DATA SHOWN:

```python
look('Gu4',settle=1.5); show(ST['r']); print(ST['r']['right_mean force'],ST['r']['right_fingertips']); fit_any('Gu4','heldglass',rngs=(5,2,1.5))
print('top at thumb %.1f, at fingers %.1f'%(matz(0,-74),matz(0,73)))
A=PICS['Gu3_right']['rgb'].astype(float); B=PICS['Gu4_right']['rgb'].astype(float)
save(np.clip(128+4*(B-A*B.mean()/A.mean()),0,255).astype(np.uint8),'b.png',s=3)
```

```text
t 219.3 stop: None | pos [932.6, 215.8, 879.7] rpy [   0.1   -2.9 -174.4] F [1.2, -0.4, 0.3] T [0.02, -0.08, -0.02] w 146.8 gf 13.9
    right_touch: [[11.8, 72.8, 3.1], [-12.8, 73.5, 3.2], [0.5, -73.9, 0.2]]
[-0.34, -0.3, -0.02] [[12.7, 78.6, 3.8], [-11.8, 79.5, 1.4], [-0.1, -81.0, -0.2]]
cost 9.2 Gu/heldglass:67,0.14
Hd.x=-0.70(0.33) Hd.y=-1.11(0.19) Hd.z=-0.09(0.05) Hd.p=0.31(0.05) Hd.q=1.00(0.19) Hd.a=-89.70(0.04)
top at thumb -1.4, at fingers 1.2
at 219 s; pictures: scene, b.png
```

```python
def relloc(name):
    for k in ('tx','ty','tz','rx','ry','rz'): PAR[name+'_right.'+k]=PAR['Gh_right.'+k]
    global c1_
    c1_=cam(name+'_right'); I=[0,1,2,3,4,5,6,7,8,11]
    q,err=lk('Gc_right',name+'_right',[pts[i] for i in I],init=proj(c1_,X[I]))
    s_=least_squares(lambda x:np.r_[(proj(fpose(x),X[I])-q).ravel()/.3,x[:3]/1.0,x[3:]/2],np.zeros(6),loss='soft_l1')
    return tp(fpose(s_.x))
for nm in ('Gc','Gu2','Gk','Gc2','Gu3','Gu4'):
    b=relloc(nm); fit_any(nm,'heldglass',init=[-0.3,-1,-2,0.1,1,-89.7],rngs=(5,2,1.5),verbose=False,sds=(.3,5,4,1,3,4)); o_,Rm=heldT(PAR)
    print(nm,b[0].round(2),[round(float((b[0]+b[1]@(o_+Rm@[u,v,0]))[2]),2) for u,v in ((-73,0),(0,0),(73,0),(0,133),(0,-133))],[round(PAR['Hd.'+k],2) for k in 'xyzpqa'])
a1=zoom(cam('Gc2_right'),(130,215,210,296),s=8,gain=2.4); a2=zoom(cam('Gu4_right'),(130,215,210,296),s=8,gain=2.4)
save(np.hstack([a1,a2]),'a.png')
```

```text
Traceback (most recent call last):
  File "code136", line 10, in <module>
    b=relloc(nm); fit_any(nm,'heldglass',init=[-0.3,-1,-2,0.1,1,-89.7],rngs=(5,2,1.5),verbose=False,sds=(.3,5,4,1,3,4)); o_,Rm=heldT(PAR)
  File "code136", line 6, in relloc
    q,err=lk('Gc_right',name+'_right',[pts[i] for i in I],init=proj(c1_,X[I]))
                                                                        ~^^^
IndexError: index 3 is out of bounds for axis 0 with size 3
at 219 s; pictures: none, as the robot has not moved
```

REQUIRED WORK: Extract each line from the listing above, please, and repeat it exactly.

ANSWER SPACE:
```python
look('Gu4',settle=1.5); show(ST['r']); print(ST['r']['right_mean force'],ST['r']['right_fingertips']); fit_any('Gu4','heldglass',rngs=(5,2,1.5))
print('top at thumb %.1f, at fingers %.1f'%(matz(0,-74),matz(0,73)))
A=PICS['Gu3_right']['rgb'].astype(float); B=PICS['Gu4_right']['rgb'].astype(float)
save(np.clip(128+4*(B-A*B.mean()/A.mean()),0,255).astype(np.uint8),'b.png',s=3)
```

```text
t 219.3 stop: None | pos [932.6, 215.8, 879.7] rpy [   0.1   -2.9 -174.4] F [1.2, -0.4, 0.3] T [0.02, -0.08, -0.02] w 146.8 gf 13.9
    right_touch: [[11.8, 72.8, 3.1], [-12.8, 73.5, 3.2], [0.5, -73.9, 0.2]]
[-0.34, -0.3, -0.02] [[12.7, 78.6, 3.8], [-11.8, 79.5, 1.4], [-0.1, -81.0, -0.2]]
cost 9.2 Gu/heldglass:67,0.14
Hd.x=-0.70(0.33) Hd.y=-1.11(0.19) Hd.z=-0.09(0.05) Hd.p=0.31(0.05) Hd.q=1.00(0.19) Hd.a=-89.70(0.04)
top at thumb -1.4, at fingers 1.2
at 219 s; pictures: scene, b.png
```

```python
def relloc(name):
    for k in ('tx','ty','tz','rx','ry','rz'): PAR[name+'_right.'+k]=PAR['Gh_right.'+k]
    global c1_
    c1_=cam(name+'_right'); I=[0,1,2,3,4,5,6,7,8,11]
    q,err=lk('Gc_right',name+'_right',[pts[i] for i in I],init=proj(c1_,X[I]))
    s_=least_squares(lambda x:np.r_[(proj(fpose(x),X[I])-q).ravel()/.3,x[:3]/1.0,x[3:]/2],np.zeros(6),loss='soft_l1')
    return tp(fpose(s_.x))
for nm in ('Gc','Gu2','Gk','Gc2','Gu3','Gu4'):
    b=relloc(nm); fit_any(nm,'heldglass',init=[-0.3,-1,-2,0.1,1,-89.7],rngs=(5,2,1.5),verbose=False,sds=(.3,5,4,1,3,4)); o_,Rm=heldT(PAR)
    print(nm,b[0].round(2),[round(float((b[0]+b[1]@(o_+Rm@[u,v,0]))[2]),2) for u,v in ((-73,0),(0,0),(73,0),(0,133),(0,-133))],[round(PAR['Hd.'+k],2) for k in 'xyzpqa'])
a1=zoom(cam('Gc2_right'),(130,215,210,296),s=8,gain=2.4); a2=zoom(cam('Gu4_right'),(130,215,210,296),s=8,gain=2.4)
save(np.hstack([a1,a2]),'a.png')
```

```text
Traceback (most recent call last):
  File "code136", line 10, in <module>
    b=relloc(nm); fit_any(nm,'heldglass',init=[-0.3,-1,-2,0.1,1,-89.7],rngs=(5,2,1.5),verbose=False,sds=(.3,5,4,1,3,4)); o_,Rm=heldT(PAR)
  File "code136", line 6, in relloc
    q,err=lk('Gc_right',name+'_right',[pts[i] for i in I],init=proj(c1_,X[I]))
                                                                        ~^^^
IndexError: index 3 is out of bounds for axis 0 with size 3
at 219 s; pictures: none, as the robot has not moved
```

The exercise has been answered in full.